FRIDAY, May 12, 2017 (HealthDay News) — An enhanced recovery after surgery (ERAS) program is associated with improved outcomes for patients undergoing elective colorectal resection and emergency hip fracture repair, according to a study published online May 10 in JAMA Surgery.
Vincent X. Liu, M.D., from Kaiser Permanente in Oakland, Calif., and colleagues examined the outcomes of an ERAS program among 3,768 patients undergoing elective colorectal resection and 5,002 patients undergoing emergency hip fracture repair. A pre-post difference-in-differences study was conducted before and after ERAS implementation in the target populations, compared with contemporaneous surgical comparator groups (5,556 patients undergoing elective gastrointestinal surgery and 1,523 patients undergoing emergency orthopedic surgery).

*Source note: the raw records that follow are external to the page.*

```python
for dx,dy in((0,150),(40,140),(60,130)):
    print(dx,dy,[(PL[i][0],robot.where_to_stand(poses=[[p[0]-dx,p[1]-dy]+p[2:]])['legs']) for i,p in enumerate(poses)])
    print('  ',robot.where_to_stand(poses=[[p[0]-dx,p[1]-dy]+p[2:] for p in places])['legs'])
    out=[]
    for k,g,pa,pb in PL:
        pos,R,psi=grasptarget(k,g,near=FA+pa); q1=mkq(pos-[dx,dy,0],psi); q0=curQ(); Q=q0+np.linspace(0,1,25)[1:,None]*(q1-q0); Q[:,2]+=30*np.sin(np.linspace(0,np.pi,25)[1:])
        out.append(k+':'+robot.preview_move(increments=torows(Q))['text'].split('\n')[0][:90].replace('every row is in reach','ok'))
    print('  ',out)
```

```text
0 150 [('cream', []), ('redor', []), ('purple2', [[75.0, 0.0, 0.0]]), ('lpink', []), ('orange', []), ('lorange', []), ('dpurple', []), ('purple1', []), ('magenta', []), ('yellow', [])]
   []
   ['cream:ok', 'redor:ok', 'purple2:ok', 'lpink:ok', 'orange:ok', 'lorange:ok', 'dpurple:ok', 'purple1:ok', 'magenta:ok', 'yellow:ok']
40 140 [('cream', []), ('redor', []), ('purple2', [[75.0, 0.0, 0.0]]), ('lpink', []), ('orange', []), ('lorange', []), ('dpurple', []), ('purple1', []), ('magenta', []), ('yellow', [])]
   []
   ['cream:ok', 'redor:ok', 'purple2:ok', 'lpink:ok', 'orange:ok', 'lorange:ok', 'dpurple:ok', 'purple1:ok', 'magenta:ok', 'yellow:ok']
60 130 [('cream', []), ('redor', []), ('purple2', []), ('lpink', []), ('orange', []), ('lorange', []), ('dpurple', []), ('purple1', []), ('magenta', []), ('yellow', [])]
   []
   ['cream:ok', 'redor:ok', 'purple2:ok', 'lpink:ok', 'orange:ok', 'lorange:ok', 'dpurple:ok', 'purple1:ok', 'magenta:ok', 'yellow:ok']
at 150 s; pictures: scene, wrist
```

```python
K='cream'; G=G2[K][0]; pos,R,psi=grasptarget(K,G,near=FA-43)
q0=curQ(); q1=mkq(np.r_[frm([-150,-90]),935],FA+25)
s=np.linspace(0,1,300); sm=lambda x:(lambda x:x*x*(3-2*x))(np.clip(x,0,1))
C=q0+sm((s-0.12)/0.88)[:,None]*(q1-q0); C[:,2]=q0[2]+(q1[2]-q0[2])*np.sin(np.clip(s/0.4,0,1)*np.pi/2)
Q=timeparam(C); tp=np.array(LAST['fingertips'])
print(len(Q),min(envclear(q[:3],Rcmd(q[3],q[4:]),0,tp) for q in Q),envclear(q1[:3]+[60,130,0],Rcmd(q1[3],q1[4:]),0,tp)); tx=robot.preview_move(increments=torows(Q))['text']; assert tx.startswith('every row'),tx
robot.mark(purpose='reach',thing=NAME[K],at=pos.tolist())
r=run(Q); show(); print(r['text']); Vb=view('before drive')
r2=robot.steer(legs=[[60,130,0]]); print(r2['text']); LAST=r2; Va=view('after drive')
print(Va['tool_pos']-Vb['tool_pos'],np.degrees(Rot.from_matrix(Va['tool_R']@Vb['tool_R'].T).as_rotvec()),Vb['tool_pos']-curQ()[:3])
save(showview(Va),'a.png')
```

The researchers observed significantly greater changes in the ERAS target populations in most process metrics after implementation compared with comparator surgical populations, including in ambulation, nutrition, and opioid use. After implementation, among ERAS target populations, hospital length of stay and postoperative complication rates were also significantly lower. The rate ratios for postoperative complications were 0.68 and 0.67 for patients undergoing colorectal resection and for patients with hip fracture, respectively. ERAS implementation correlated with decreased rate of hospital mortality among patients undergoing colorectal resection (0.17); implementation was associated with increased rates of home discharge among patients with hip fracture (1.24) .
“Rapid, large-scale implementation of a multidisciplinary ERAS program is feasible and effective in improving surgical outcomes,” the authors write.